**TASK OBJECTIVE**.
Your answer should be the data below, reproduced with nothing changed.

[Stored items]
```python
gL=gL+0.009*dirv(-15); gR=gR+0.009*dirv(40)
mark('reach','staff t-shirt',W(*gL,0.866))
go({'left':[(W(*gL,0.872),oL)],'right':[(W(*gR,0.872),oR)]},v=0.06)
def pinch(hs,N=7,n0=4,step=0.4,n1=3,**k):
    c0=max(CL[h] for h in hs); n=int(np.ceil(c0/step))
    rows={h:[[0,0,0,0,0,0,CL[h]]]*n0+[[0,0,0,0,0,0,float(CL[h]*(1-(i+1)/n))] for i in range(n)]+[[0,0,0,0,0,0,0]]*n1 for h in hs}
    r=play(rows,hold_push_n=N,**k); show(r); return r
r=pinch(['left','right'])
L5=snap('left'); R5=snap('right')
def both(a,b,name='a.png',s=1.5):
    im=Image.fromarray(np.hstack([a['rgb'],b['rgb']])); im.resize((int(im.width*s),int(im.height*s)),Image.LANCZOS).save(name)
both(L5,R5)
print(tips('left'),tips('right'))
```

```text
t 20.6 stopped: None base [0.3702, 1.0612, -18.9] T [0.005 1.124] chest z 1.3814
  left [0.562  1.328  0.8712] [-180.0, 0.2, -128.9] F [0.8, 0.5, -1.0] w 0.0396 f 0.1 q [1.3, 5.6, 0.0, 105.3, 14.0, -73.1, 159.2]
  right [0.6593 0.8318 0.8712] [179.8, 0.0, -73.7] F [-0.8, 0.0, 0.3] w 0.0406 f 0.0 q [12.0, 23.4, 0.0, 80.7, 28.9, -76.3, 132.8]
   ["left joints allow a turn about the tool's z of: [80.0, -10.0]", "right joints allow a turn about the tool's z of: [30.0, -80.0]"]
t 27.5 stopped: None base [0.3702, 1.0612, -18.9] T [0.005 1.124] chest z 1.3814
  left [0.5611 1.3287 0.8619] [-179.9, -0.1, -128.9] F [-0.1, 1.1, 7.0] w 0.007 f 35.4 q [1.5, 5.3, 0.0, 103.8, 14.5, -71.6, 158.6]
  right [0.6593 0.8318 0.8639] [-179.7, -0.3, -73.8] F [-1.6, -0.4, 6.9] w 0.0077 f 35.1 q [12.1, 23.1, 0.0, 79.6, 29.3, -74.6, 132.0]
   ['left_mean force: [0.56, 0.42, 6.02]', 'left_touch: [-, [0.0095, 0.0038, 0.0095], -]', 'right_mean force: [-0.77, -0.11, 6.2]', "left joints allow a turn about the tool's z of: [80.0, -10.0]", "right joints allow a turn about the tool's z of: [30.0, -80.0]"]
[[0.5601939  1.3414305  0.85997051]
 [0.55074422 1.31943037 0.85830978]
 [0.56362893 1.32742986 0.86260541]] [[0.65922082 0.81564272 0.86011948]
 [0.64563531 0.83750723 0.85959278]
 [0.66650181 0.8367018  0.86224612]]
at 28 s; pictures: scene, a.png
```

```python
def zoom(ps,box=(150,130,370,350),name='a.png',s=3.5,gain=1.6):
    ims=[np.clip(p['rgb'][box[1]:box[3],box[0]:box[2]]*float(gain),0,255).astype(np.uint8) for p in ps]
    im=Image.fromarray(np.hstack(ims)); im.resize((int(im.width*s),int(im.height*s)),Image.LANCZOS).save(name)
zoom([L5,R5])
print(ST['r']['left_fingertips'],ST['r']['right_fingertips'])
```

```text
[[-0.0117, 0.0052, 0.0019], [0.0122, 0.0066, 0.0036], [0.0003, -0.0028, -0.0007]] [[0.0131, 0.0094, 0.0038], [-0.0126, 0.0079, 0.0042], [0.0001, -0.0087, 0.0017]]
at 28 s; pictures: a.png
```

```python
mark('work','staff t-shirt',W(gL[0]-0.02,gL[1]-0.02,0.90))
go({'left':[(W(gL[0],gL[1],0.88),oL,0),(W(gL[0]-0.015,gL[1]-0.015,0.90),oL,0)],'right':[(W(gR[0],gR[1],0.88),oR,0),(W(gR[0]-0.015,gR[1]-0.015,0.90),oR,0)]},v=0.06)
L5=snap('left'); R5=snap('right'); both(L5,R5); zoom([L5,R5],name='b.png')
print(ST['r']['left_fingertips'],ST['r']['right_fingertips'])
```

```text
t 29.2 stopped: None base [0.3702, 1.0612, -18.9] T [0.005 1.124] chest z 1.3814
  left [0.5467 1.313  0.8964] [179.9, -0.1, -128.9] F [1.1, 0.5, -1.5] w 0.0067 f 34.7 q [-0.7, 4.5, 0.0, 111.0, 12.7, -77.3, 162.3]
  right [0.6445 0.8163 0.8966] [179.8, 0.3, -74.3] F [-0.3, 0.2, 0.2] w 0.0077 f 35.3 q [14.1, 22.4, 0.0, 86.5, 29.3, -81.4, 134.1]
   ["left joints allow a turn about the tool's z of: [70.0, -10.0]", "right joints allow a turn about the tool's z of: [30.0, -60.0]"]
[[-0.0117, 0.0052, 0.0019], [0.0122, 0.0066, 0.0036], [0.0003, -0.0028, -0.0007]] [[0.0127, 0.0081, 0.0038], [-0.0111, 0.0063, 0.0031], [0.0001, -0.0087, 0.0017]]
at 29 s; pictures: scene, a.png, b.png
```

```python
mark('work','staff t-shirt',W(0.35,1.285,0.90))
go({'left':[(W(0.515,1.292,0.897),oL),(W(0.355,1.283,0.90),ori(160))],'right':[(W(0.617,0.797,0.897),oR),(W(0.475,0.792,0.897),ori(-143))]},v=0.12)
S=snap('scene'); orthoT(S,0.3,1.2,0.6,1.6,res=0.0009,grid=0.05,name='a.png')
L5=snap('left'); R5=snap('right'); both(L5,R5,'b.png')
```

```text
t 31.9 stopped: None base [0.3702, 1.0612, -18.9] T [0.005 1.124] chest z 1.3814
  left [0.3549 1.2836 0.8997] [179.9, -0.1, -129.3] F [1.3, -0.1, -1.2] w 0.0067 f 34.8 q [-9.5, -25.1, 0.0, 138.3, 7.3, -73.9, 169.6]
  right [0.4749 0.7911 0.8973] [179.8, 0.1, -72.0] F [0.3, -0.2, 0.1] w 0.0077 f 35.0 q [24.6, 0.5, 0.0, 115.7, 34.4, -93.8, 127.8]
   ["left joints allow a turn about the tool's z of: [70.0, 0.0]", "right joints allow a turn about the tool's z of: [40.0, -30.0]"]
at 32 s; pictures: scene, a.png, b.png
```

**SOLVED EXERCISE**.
```python
gL=gL+0.009*dirv(-15); gR=gR+0.009*dirv(40)
mark('reach','staff t-shirt',W(*gL,0.866))
go({'left':[(W(*gL,0.872),oL)],'right':[(W(*gR,0.872),oR)]},v=0.06)
def pinch(hs,N=7,n0=4,step=0.4,n1=3,**k):
    c0=max(CL[h] for h in hs); n=int(np.ceil(c0/step))
    rows={h:[[0,0,0,0,0,0,CL[h]]]*n0+[[0,0,0,0,0,0,float(CL[h]*(1-(i+1)/n))] for i in range(n)]+[[0,0,0,0,0,0,0]]*n1 for h in hs}
    r=play(rows,hold_push_n=N,**k); show(r); return r
r=pinch(['left','right'])
L5=snap('left'); R5=snap('right')
def both(a,b,name='a.png',s=1.5):
    im=Image.fromarray(np.hstack([a['rgb'],b['rgb']])); im.resize((int(im.width*s),int(im.height*s)),Image.LANCZOS).save(name)
both(L5,R5)
print(tips('left'),tips('right'))
```

```text
t 20.6 stopped: None base [0.3702, 1.0612, -18.9] T [0.005 1.124] chest z 1.3814
  left [0.562  1.328  0.8712] [-180.0, 0.2, -128.9] F [0.8, 0.5, -1.0] w 0.0396 f 0.1 q [1.3, 5.6, 0.0, 105.3, 14.0, -73.1, 159.2]
  right [0.6593 0.8318 0.8712] [179.8, 0.0, -73.7] F [-0.8, 0.0, 0.3] w 0.0406 f 0.0 q [12.0, 23.4, 0.0, 80.7, 28.9, -76.3, 132.8]
   ["left joints allow a turn about the tool's z of: [80.0, -10.0]", "right joints allow a turn about the tool's z of: [30.0, -80.0]"]
t 27.5 stopped: None base [0.3702, 1.0612, -18.9] T [0.005 1.124] chest z 1.3814
  left [0.5611 1.3287 0.8619] [-179.9, -0.1, -128.9] F [-0.1, 1.1, 7.0] w 0.007 f 35.4 q [1.5, 5.3, 0.0, 103.8, 14.5, -71.6, 158.6]
  right [0.6593 0.8318 0.8639] [-179.7, -0.3, -73.8] F [-1.6, -0.4, 6.9] w 0.0077 f 35.1 q [12.1, 23.1, 0.0, 79.6, 29.3, -74.6, 132.0]
   ['left_mean force: [0.56, 0.42, 6.02]', 'left_touch: [-, [0.0095, 0.0038, 0.0095], -]', 'right_mean force: [-0.77, -0.11, 6.2]', "left joints allow a turn about the tool's z of: [80.0, -10.0]", "right joints allow a turn about the tool's z of: [30.0, -80.0]"]
[[0.5601939  1.3414305  0.85997051]
 [0.55074422 1.31943037 0.85830978]
 [0.56362893 1.32742986 0.86260541]] [[0.65922082 0.81564272 0.86011948]
 [0.64563531 0.83750723 0.85959278]
 [0.66650181 0.8367018  0.86224612]]
at 28 s; pictures: scene, a.png
```

```python
def zoom(ps,box=(150,130,370,350),name='a.png',s=3.5,gain=1.6):
    ims=[np.clip(p['rgb'][box[1]:box[3],box[0]:box[2]]*float(gain),0,255).astype(np.uint8) for p in ps]
    im=Image.fromarray(np.hstack(ims)); im.resize((int(im.width*s),int(im.height*s)),Image.LANCZOS).save(name)
zoom([L5,R5])
print(ST['r']['left_fingertips'],ST['r']['right_fingertips'])
```

```text
[[-0.0117, 0.0052, 0.0019], [0.0122, 0.0066, 0.0036], [0.0003, -0.0028, -0.0007]] [[0.0131, 0.0094, 0.0038], [-0.0126, 0.0079, 0.0042], [0.0001, -0.0087, 0.0017]]
at 28 s; pictures: a.png
```

```python
mark('work','staff t-shirt',W(gL[0]-0.02,gL[1]-0.02,0.90))
go({'left':[(W(gL[0],gL[1],0.88),oL,0),(W(gL[0]-0.015,gL[1]-0.015,0.90),oL,0)],'right':[(W(gR[0],gR[1],0.88),oR,0),(W(gR[0]-0.015,gR[1]-0.015,0.90),oR,0)]},v=0.06)
L5=snap('left'); R5=snap('right'); both(L5,R5); zoom([L5,R5],name='b.png')
print(ST['r']['left_fingertips'],ST['r']['right_fingertips'])
```

```text
t 29.2 stopped: None base [0.3702, 1.0612, -18.9] T [0.005 1.124] chest z 1.3814
  left [0.5467 1.313  0.8964] [179.9, -0.1, -128.9] F [1.1, 0.5, -1.5] w 0.0067 f 34.7 q [-0.7, 4.5, 0.0, 111.0, 12.7, -77.3, 162.3]
  right [0.6445 0.8163 0.8966] [179.8, 0.3, -74.3] F [-0.3, 0.2, 0.2] w 0.0077 f 35.3 q [14.1, 22.4, 0.0, 86.5, 29.3, -81.4, 134.1]
   ["left joints allow a turn about the tool's z of: [70.0, -10.0]", "right joints allow a turn about the tool's z of: [30.0, -60.0]"]
[[-0.0117, 0.0052, 0.0019], [0.0122, 0.0066, 0.0036], [0.0003, -0.0028, -0.0007]] [[0.0127, 0.0081, 0.0038], [-0.0111, 0.0063, 0.0031], [0.0001, -0.0087, 0.0017]]
at 29 s; pictures: scene, a.png, b.png
```

```python
mark('work','staff t-shirt',W(0.35,1.285,0.90))
go({'left':[(W(0.515,1.292,0.897),oL),(W(0.355,1.283,0.90),ori(160))],'right':[(W(0.617,0.797,0.897),oR),(W(0.475,0.792,0.897),ori(-143))]},v=0.12)
S=snap('scene'); orthoT(S,0.3,1.2,0.6,1.6,res=0.0009,grid=0.05,name='a.png')
L5=snap('left'); R5=snap('right'); both(L5,R5,'b.png')
```

```text
t 31.9 stopped: None base [0.3702, 1.0612, -18.9] T [0.005 1.124] chest z 1.3814
  left [0.3549 1.2836 0.8997] [179.9, -0.1, -129.3] F [1.3, -0.1, -1.2] w 0.0067 f 34.8 q [-9.5, -25.1, 0.0, 138.3, 7.3, -73.9, 169.6]
  right [0.4749 0.7911 0.8973] [179.8, 0.1, -72.0] F [0.3, -0.2, 0.1] w 0.0077 f 35.0 q [24.6, 0.5, 0.0, 115.7, 34.4, -93.8, 127.8]
   ["left joints allow a turn about the tool's z of: [70.0, 0.0]", "right joints allow a turn about the tool's z of: [40.0, -30.0]"]
at 32 s; pictures: scene, a.png, b.png
```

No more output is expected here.